Padahal, Kabupaten Sidoarjo memiliki lebih dari seribu satuan pendidikan yang berpotensi menjadi pasar lokal.

Kekecewaan tersebut disampaikan saat melakukan inspeksi mendadak (sidak) di lokasi perajin topi Master Konveksi, Jumat (24/4/2026).

“Sidoarjo ini punya banyak sekolah, mestinya warga Sidoarjo beli di Sidoarjo. Kok malah pesanan datangnya dari luar, seperti SMA Negeri Balikpapan,” ujar Subandi usai meninjau lokasi produksi.

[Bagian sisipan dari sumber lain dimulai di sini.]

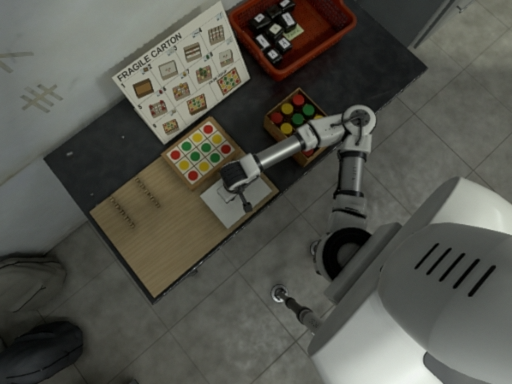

Menurutnya, Pemerintah Kabupaten Sidoarjo terus berupaya mendorong pertumbuhan Usaha Mikro, Kecil, dan Menengah (UMKM). Namun, upaya tersebut membutuhkan dukungan nyata dari masyarakat, termasuk dengan membeli produk lokal.

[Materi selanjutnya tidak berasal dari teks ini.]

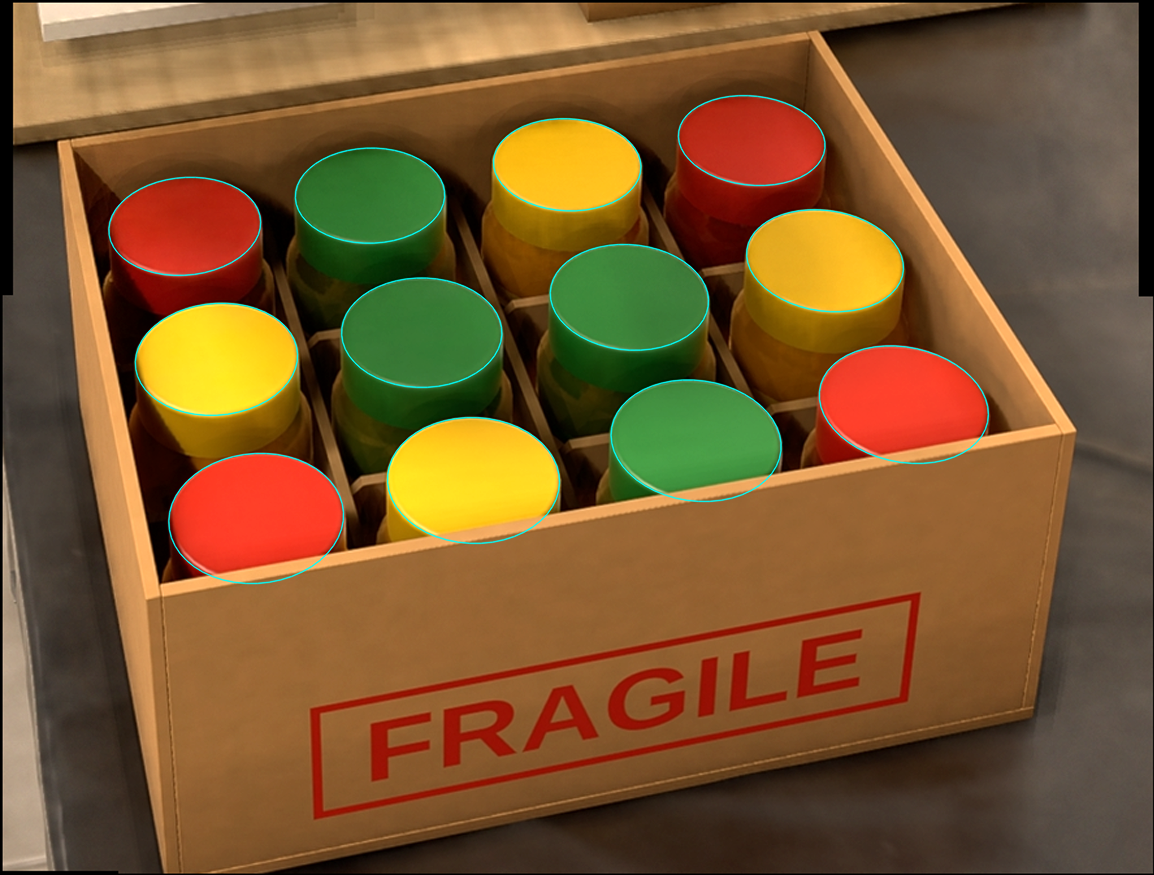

Ia menegaskan, belanja produk UMKM daerah sendiri akan berdampak langsung pada perputaran ekonomi lokal. Jika masyarakat dan institusi pendidikan memprioritaskan produk lokal, maka roda perekonomian Sidoarjo akan semakin kuat.

“Kalau kita belanja di daerah sendiri, ekonomi masyarakat ikut bergerak. Ini yang harus kita dorong bersama,” tegasnya.

Subandi juga berencana memanggil Dinas Pendidikan dan Kebudayaan Sidoarjo untuk membahas langkah konkret dalam mendukung UMKM lokal, khususnya perajin perlengkapan sekolah. Ia berharap kepala sekolah turut dilibatkan dalam upaya tersebut.

“Kita akan rapatkan dengan Dinas Pendidikan, kita undang kepala sekolah. UMKM harus kita tingkatkan,” katanya.

Selain itu, Pemkab Sidoarjo juga akan memberikan pendampingan kepada pelaku UMKM dalam pengurusan izin usaha. Menurut Subandi, legalitas usaha sangat penting untuk mempermudah akses terhadap permodalan dan bantuan pemerintah.

“Izin UMKM akan kita bantu dan kawal agar para pelaku usaha segera memiliki legalitas yang jelas,” tambahnya.

Sementara itu, Fuad, perajin topi dari Master Konveksi Desa Punggul, mengakui bahwa pesanan dari wilayah Sidoarjo sendiri masih sangat minim. Ia mengatakan sebagian besar pesanan justru datang dari luar daerah.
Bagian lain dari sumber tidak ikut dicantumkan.